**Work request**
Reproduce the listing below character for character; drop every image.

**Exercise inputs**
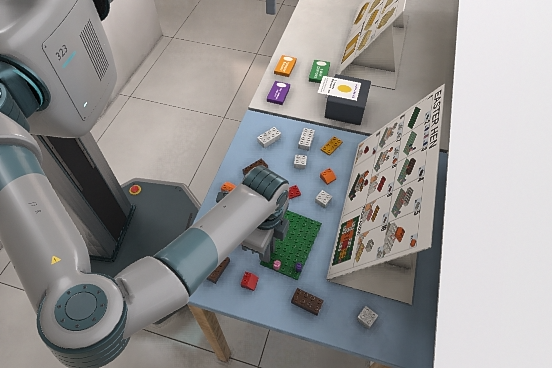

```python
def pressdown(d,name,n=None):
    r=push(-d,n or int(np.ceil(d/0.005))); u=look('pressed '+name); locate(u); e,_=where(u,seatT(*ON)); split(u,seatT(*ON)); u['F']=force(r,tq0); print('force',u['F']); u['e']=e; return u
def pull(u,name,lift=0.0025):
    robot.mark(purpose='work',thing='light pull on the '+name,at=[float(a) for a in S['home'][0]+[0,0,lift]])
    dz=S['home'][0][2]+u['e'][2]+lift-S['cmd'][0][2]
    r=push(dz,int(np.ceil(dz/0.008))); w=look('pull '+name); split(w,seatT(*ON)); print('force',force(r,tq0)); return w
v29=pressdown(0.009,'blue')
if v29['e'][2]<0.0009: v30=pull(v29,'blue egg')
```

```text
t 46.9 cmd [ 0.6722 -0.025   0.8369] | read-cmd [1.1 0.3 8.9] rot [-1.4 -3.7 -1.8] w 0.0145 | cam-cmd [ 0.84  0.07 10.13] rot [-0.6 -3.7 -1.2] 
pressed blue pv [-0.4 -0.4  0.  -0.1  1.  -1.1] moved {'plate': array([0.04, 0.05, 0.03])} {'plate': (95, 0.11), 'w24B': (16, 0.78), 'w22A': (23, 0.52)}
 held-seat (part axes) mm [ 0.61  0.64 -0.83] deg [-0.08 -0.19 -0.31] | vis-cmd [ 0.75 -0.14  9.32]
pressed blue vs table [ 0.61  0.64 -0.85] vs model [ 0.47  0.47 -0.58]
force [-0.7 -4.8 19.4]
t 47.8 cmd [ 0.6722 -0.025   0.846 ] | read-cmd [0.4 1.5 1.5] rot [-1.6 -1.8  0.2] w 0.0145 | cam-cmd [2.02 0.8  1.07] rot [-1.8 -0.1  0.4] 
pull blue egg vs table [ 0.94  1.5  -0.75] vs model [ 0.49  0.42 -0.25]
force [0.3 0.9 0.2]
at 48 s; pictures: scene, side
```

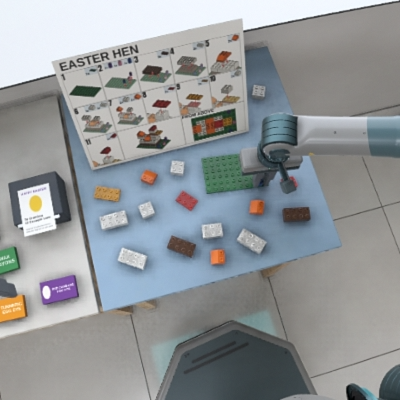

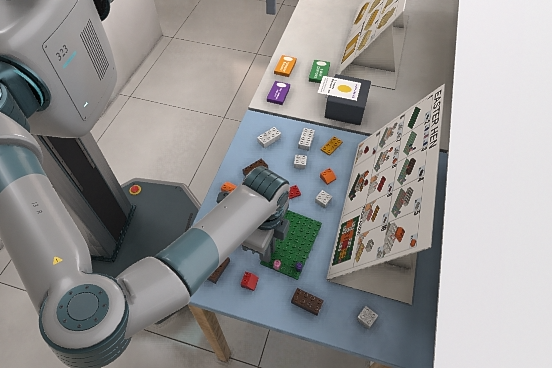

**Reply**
```python
def pressdown(d,name,n=None):
    r=push(-d,n or int(np.ceil(d/0.005))); u=look('pressed '+name); locate(u); e,_=where(u,seatT(*ON)); split(u,seatT(*ON)); u['F']=force(r,tq0); print('force',u['F']); u['e']=e; return u
def pull(u,name,lift=0.0025):
    robot.mark(purpose='work',thing='light pull on the '+name,at=[float(a) for a in S['home'][0]+[0,0,lift]])
    dz=S['home'][0][2]+u['e'][2]+lift-S['cmd'][0][2]
    r=push(dz,int(np.ceil(dz/0.008))); w=look('pull '+name); split(w,seatT(*ON)); print('force',force(r,tq0)); return w
v29=pressdown(0.009,'blue')
if v29['e'][2]<0.0009: v30=pull(v29,'blue egg')
```

```text
t 46.9 cmd [ 0.6722 -0.025   0.8369] | read-cmd [1.1 0.3 8.9] rot [-1.4 -3.7 -1.8] w 0.0145 | cam-cmd [ 0.84  0.07 10.13] rot [-0.6 -3.7 -1.2] 
pressed blue pv [-0.4 -0.4  0.  -0.1  1.  -1.1] moved {'plate': array([0.04, 0.05, 0.03])} {'plate': (95, 0.11), 'w24B': (16, 0.78), 'w22A': (23, 0.52)}
 held-seat (part axes) mm [ 0.61  0.64 -0.83] deg [-0.08 -0.19 -0.31] | vis-cmd [ 0.75 -0.14  9.32]
pressed blue vs table [ 0.61  0.64 -0.85] vs model [ 0.47  0.47 -0.58]
force [-0.7 -4.8 19.4]
t 47.8 cmd [ 0.6722 -0.025   0.846 ] | read-cmd [0.4 1.5 1.5] rot [-1.6 -1.8  0.2] w 0.0145 | cam-cmd [2.02 0.8  1.07] rot [-1.8 -0.1  0.4] 
pull blue egg vs table [ 0.94  1.5  -0.75] vs model [ 0.49  0.42 -0.25]
force [0.3 0.9 0.2]
at 48 s; pictures: scene, side
```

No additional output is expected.